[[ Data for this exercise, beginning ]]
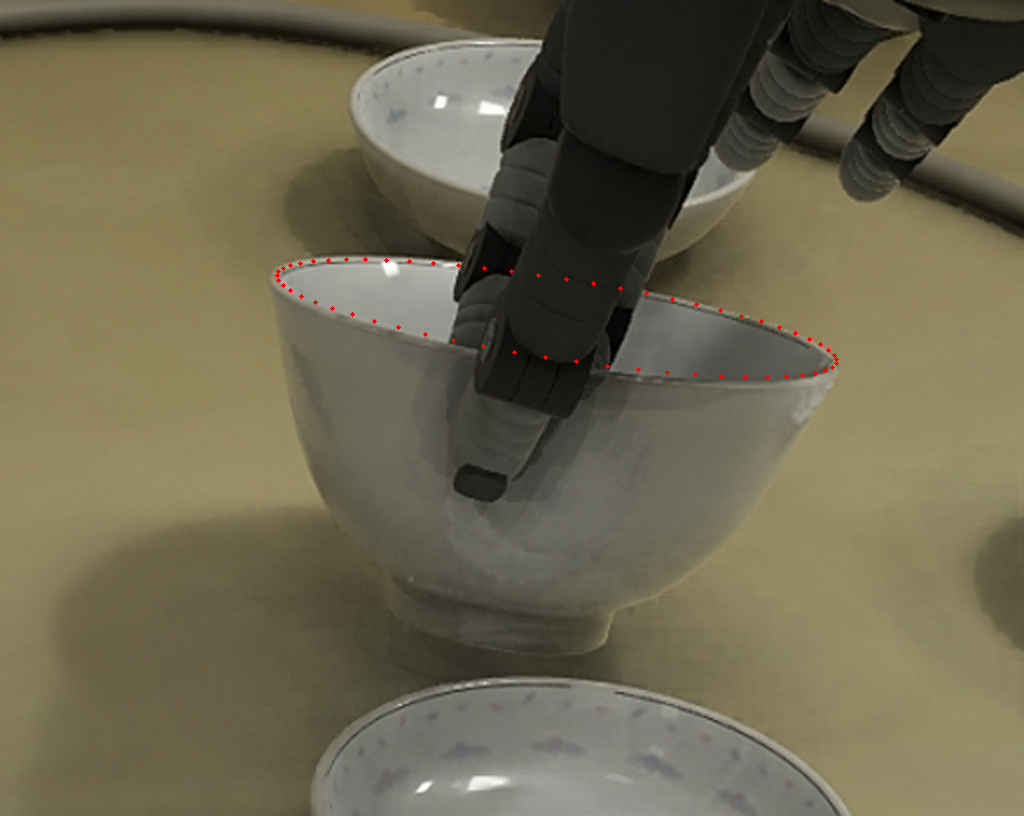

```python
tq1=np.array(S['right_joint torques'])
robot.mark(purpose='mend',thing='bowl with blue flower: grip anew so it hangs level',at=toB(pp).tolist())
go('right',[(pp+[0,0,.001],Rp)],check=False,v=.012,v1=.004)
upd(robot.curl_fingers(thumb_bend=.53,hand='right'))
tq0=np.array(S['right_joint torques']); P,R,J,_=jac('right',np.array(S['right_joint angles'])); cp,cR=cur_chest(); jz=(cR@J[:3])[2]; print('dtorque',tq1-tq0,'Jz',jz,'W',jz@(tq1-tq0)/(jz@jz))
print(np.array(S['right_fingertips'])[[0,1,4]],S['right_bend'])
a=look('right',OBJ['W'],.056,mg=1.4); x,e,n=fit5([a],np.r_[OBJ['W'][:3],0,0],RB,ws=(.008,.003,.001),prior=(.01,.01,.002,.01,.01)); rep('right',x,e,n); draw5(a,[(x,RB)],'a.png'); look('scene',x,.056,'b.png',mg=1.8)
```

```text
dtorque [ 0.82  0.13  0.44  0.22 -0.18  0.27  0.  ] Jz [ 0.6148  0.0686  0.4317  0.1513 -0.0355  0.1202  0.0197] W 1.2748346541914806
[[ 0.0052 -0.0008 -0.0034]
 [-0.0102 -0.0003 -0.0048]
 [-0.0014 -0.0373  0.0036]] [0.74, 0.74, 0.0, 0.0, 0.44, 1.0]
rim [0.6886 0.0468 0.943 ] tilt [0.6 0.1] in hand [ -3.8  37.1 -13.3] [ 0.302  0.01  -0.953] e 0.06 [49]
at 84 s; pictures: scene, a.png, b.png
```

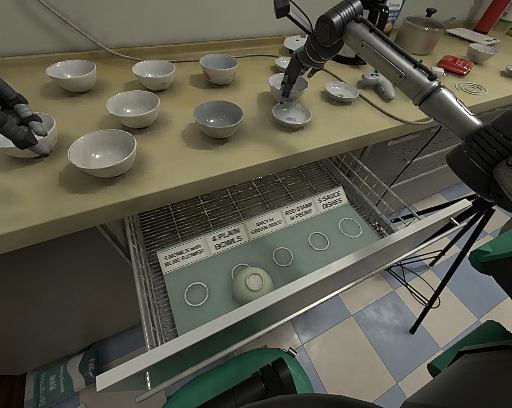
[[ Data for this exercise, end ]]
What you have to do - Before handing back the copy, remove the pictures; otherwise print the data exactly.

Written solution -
```python
tq1=np.array(S['right_joint torques'])
robot.mark(purpose='mend',thing='bowl with blue flower: grip anew so it hangs level',at=toB(pp).tolist())
go('right',[(pp+[0,0,.001],Rp)],check=False,v=.012,v1=.004)
upd(robot.curl_fingers(thumb_bend=.53,hand='right'))
tq0=np.array(S['right_joint torques']); P,R,J,_=jac('right',np.array(S['right_joint angles'])); cp,cR=cur_chest(); jz=(cR@J[:3])[2]; print('dtorque',tq1-tq0,'Jz',jz,'W',jz@(tq1-tq0)/(jz@jz))
print(np.array(S['right_fingertips'])[[0,1,4]],S['right_bend'])
a=look('right',OBJ['W'],.056,mg=1.4); x,e,n=fit5([a],np.r_[OBJ['W'][:3],0,0],RB,ws=(.008,.003,.001),prior=(.01,.01,.002,.01,.01)); rep('right',x,e,n); draw5(a,[(x,RB)],'a.png'); look('scene',x,.056,'b.png',mg=1.8)
```

```text
dtorque [ 0.82  0.13  0.44  0.22 -0.18  0.27  0.  ] Jz [ 0.6148  0.0686  0.4317  0.1513 -0.0355  0.1202  0.0197] W 1.2748346541914806
[[ 0.0052 -0.0008 -0.0034]
 [-0.0102 -0.0003 -0.0048]
 [-0.0014 -0.0373  0.0036]] [0.74, 0.74, 0.0, 0.0, 0.44, 1.0]
rim [0.6886 0.0468 0.943 ] tilt [0.6 0.1] in hand [ -3.8  37.1 -13.3] [ 0.302  0.01  -0.953] e 0.06 [49]
at 84 s; pictures: scene, a.png, b.png
```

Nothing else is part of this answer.